Plus proche d’une gauche traditionnelle, son aînée quinqua Rabia invoque les mânes de 1789 et du Front populaire. « Faut qu’on leur dise “ce sont vos combats historiques et nous on est dedans”. Mon père, on est allé le chercher pour bosser dans les mines du Pas-de-Calais. On fait partie de leur histoire. Il faut les ramener à leurs propres contradictions. » L’envolée traduit une hésitation : qui sont les Français, « eux » ou « nous » ? Nombre d’intervenants accablent une élite parasitaire qui détournerait l’attention sur le voile et les musulmans « boucs émissaires comme l’étaient les juifs », afin de grignoter nos acquis sociaux. Ici et là, on devine un malaise identitaire, que la véhémente Samia formule avec un fort accent camarguais : « Je suis marocaine née à Lunel, donc je suis française d’origine marocaine. En fait, notre pays, c’est la mer. » La salle s’esclaffe. Muet, je songe au récit de Magyd Cherfi, Ma part de Gaulois. Le chanteur de Zebda y raconte sa jeunesse en cité toulousaine au tournant des années 1970. En plein porte-à-faux identitaire, ce fils de modestes immigrés kabyles s’attirait les quolibets de ses voisins (« français ! », « pédé ! ») par son amour des lettres. L’un de ses amis, beur militant LCR, se faisait également montrer du doigt pour délit d’assimilation.
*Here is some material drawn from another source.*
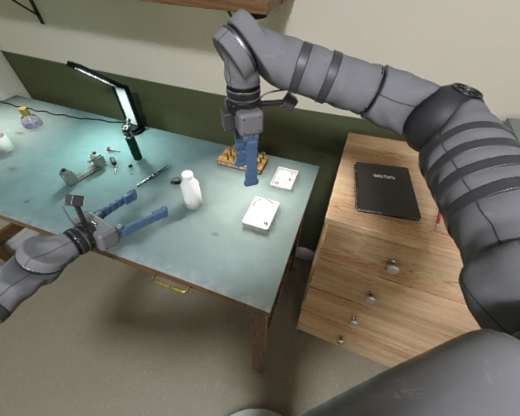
Quarante ans plus tard, la nouvelle gauche recycle la mélasse indigéniste où peuvent barboter à loisir tous ceux qui refusent haut et clair de se fondre dans le creuset français.
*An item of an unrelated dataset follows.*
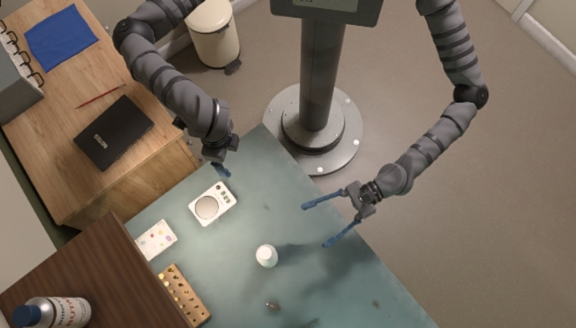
Cependant, si Samia, ex-gendarmette, agonit la République de reproches, elle n’épargne pas son autre patrie. « Quand je vois Mohamed VI donner de l’argent pour des fêtes juives… La France ne donne pas un centime pour les fêtes de l’Aïd. Ils mangent nos gâteaux, mais ils ne nous aident pas ! » Éclat de rire général. Eux et nous, le retour. Entre autres récriminations, Samia se plaint de ne jamais avoir obtenu de logement social à Lunel, contrairement aux « Espagnols et Italiens venus d’autres pays ». La préférence nationale, vite ! Sa conclusion en glacerait plus d’un : « Les attentats en France, c’est téléguidé. Des petits faibles qu’on drogue et qu’on endoctrine pour aller taper le Bataclan. C’est que du fake ! » Un ange passe. Après le lamento d’un quadra jadis « contrôlé par la police quatre ou cinq fois par jour », Pauline, 19 ans, bafouille : « Les Français, ça les effraie la différence. » En fin de soirée, la mère de Pauline me raconte la conversion de sa fille à l’islam par le biais d’amis musulmans. Inquiets, ses athées de parents ne savaient quoi en penser. L’imam de Lunel les a rassurés. Apparemment épanouie, Pauline n’a pas renoncé aux vêtements moulants. Pourvu que ça dure.